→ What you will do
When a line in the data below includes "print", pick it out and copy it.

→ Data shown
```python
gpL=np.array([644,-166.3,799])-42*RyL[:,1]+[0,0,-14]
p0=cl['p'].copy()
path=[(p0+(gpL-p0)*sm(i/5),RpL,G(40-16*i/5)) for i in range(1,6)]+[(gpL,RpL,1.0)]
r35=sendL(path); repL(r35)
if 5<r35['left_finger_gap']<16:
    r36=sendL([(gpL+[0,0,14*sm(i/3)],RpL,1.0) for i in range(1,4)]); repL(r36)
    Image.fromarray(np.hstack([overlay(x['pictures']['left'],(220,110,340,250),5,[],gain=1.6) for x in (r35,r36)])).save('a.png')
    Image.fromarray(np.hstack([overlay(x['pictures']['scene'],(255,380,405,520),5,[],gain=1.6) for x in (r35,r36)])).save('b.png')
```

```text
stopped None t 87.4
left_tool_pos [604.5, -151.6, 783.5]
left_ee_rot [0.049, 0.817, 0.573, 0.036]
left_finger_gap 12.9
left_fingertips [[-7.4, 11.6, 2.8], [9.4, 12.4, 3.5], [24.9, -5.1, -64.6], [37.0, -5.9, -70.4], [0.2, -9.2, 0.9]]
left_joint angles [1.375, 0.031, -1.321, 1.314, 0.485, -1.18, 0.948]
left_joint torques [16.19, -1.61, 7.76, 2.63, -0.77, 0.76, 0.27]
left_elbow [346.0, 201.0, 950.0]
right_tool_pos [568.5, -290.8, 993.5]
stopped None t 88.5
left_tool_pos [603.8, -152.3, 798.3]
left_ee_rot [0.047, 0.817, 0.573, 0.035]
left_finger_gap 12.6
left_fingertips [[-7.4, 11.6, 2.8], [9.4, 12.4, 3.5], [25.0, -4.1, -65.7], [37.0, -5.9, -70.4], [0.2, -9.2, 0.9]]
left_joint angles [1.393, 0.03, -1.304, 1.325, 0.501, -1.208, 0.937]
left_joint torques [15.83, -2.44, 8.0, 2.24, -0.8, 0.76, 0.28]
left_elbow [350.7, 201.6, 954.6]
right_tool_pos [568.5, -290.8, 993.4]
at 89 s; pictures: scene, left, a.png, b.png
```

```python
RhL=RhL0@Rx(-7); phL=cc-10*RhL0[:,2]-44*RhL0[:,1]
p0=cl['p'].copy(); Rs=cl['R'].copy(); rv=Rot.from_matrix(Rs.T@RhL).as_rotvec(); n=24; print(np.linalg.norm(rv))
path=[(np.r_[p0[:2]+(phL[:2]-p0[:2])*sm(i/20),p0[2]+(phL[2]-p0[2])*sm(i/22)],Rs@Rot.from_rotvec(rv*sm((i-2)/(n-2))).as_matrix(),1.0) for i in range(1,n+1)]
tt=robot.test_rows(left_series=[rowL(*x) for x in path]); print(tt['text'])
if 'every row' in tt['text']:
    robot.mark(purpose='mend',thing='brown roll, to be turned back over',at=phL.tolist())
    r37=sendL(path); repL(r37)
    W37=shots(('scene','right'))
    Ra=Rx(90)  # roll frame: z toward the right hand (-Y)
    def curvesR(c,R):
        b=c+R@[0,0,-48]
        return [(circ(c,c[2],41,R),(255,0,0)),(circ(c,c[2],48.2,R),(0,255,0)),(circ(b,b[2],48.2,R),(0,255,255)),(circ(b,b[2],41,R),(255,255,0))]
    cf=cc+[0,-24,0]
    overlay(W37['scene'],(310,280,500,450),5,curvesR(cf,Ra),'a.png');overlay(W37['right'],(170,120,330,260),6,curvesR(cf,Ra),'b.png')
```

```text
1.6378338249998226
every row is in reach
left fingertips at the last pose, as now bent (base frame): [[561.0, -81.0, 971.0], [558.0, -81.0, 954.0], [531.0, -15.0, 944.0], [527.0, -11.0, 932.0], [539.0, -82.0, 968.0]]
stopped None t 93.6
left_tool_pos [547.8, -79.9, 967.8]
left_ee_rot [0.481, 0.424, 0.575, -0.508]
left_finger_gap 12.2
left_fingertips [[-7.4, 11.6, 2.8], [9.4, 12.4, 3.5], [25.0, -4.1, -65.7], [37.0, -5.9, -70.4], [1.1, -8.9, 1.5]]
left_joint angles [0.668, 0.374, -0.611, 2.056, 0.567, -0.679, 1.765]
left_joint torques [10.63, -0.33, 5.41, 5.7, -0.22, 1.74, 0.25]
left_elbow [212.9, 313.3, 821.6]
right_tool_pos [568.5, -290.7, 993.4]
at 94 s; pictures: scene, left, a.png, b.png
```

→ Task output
p0=cl['p'].copy(); Rs=cl['R'].copy(); rv=Rot.from_matrix(Rs.T@RhL).as_rotvec(); n=24; print(np.linalg.norm(rv))
tt=robot.test_rows(left_series=[rowL(*x) for x in path]); print(tt['text'])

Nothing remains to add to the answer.